A Life that feels like an Adventure: Working remotely in the U.S. Virgin Islands

I have always wanted to live a life that feels like an adventure. So when I was presented with the opportunity to move my life down to the Virgin Islands for 2 months, I thought, why not?

Eliza is standing in front of a vista overlooking the Caribbean Sea, victoriously holding up a pair of ratchet loppers

For over 10 years, I pursued a career working with kids, primarily in nonprofit. I loved the work, but towards the end I began to feel worn down by the level of sacrifice required to maintain this career. Even as a Program Director, I made very little money and couldn’t travel as much as I wanted. My main priority was the kids.

At the end of last summer, I realized it was time to move on. I left to pursue a graduate program in Health and Wellness Management and then shortly after began my own business, both of which were online. Suddenly, I was no longer tied to a traditional schedule and began to see the life I’ve always wanted open up. If I wanted to hike in the Adirondacks or go paddle board camping during the middle of the week, I simply did.

I first came to the U.S. Virgin Islands in January for vacation because The National Park on St. John enticed me and flights were cheap. I then found out about an opportunity to do trail work as a volunteer in exchange for camping, and everything simply fell into place. Leaving right before the New Year, I was ready for a new adventure.

My time on St. John was a dream. It was like time was in slow motion and also flew by. I made incredible friendships with my fellow volunteers and learned so much about the island through the trail work from edible and poisonous plants to the history of slavery. I soaked up the sun, leaned into the connection of community, and experienced so much beautiful nature.

And then, I came home to Vermont where it was negative temperatures (Fahrenheit) with another spurt of isolation from a covid surge. As the months progressed, I sunk into my regular seasonal depression from the dark and cold and could not stop dreaming of St. John. I felt as if I had only touched the surface of the island, and was longing to return to dive deeper.

With a life online, I thought, why not? Why not return to St. John? I would probably be happier, as no matter how hard I tried I couldn’t shake the weight of the depression.

As soon as they had available slots, I signed up to volunteer again. But this time, I would be volunteering for 5 weeks with an additional few weeks on my own to explore. I knew that since I was going to be working and finishing up my semester, I would be frustrated if I only had a week or two as I would have to miss out on so much. With more time, I could really experience the island and be okay with working my way through it.

And so began the next chapter: A Life that feels like an Adventure.

Returning to St. John was a whirlwind. With my mental health in such rough shape, it took about a week to start feeling like myself again. I slowly felt the anxiety and depression leave my body and invited adventure and joy back in. The sun, nature, and beautiful community helped ground me back into myself.

It was honestly surreal. I knew that my environment wasn’t supporting my mental health but I really had no idea how much I needed to be there.

The first week volunteering, working, and doing homework for grad school felt like a huge accomplishment. I successfully did the trail work, supported my clients, and completed my assignments. I kept saying, “I’m doing it!”. I felt like I had cheated the system.

Because who says that you have to be tied to a desk, to something that makes logical sense? Why not take advantage of my digital life? It would have been silly to continue to suffer in Vermont when I was able to up and replant my life in a warmer spot with nothing but my computer.

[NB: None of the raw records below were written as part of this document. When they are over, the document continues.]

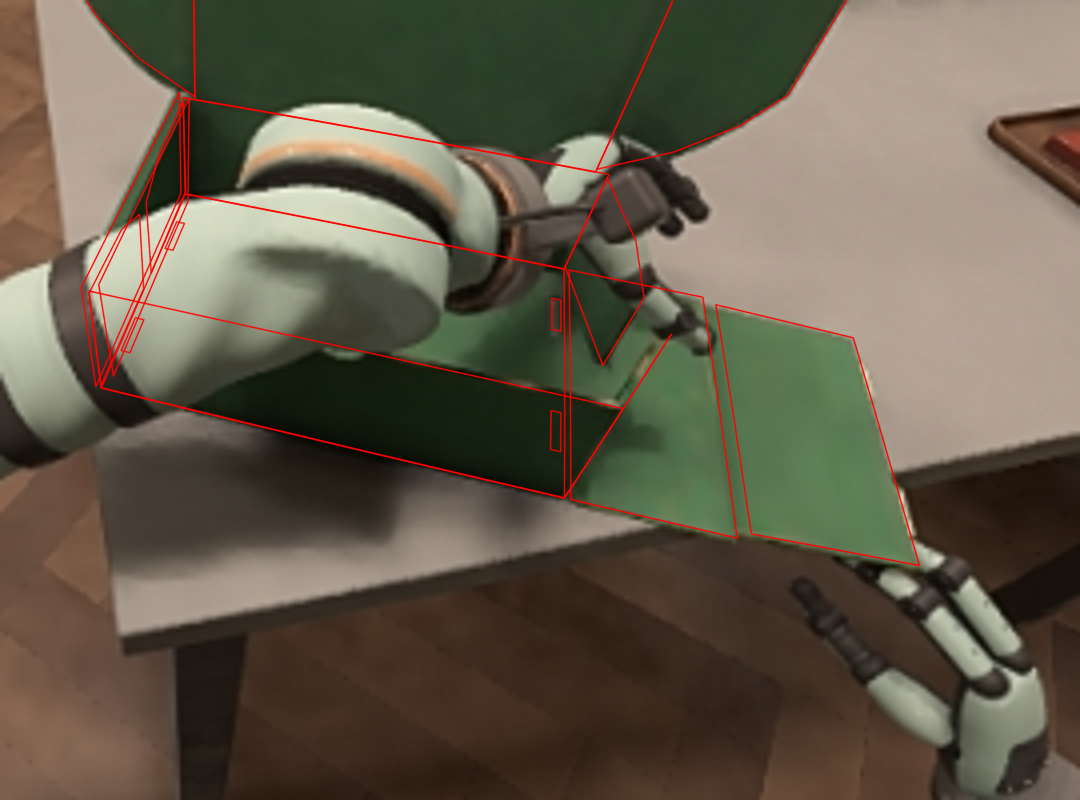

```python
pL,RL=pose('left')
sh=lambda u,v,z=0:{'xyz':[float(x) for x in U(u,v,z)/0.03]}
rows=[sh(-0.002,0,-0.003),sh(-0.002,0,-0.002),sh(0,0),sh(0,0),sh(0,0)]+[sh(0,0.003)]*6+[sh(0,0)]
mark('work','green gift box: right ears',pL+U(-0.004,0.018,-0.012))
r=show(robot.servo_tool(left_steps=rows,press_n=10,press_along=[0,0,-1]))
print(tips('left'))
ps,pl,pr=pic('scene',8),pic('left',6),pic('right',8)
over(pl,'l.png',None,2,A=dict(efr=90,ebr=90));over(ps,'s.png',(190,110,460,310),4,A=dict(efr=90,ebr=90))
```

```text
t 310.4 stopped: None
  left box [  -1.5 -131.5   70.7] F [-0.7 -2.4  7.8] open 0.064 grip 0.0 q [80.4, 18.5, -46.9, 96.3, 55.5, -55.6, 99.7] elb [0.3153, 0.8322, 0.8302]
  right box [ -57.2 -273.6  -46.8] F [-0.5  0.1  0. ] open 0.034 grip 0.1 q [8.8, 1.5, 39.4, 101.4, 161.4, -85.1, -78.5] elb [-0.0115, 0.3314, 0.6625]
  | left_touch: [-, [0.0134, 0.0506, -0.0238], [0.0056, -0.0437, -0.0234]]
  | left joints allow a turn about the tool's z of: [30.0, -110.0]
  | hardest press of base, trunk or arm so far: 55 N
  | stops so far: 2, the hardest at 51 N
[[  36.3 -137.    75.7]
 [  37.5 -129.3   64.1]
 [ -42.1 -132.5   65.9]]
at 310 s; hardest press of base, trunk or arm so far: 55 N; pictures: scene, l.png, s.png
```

And so life continued. I went on boat trips, scuba dived for the first time, and kayaked the entire north shore of the island all while taking care of my responsibilities. I developed close friendships, sang at Open Mic Night, and experienced such incredible kindness. Truly, words are not adequate to express my gratitude for the generous nature of the people here. And the immense beauty of nature always shook me to my core with such awe.

This past year I’ve been able to become really clear on the type of life I want to live. While there are many more elements, a life of adventure has been one consistent theme. And with a life online, why not?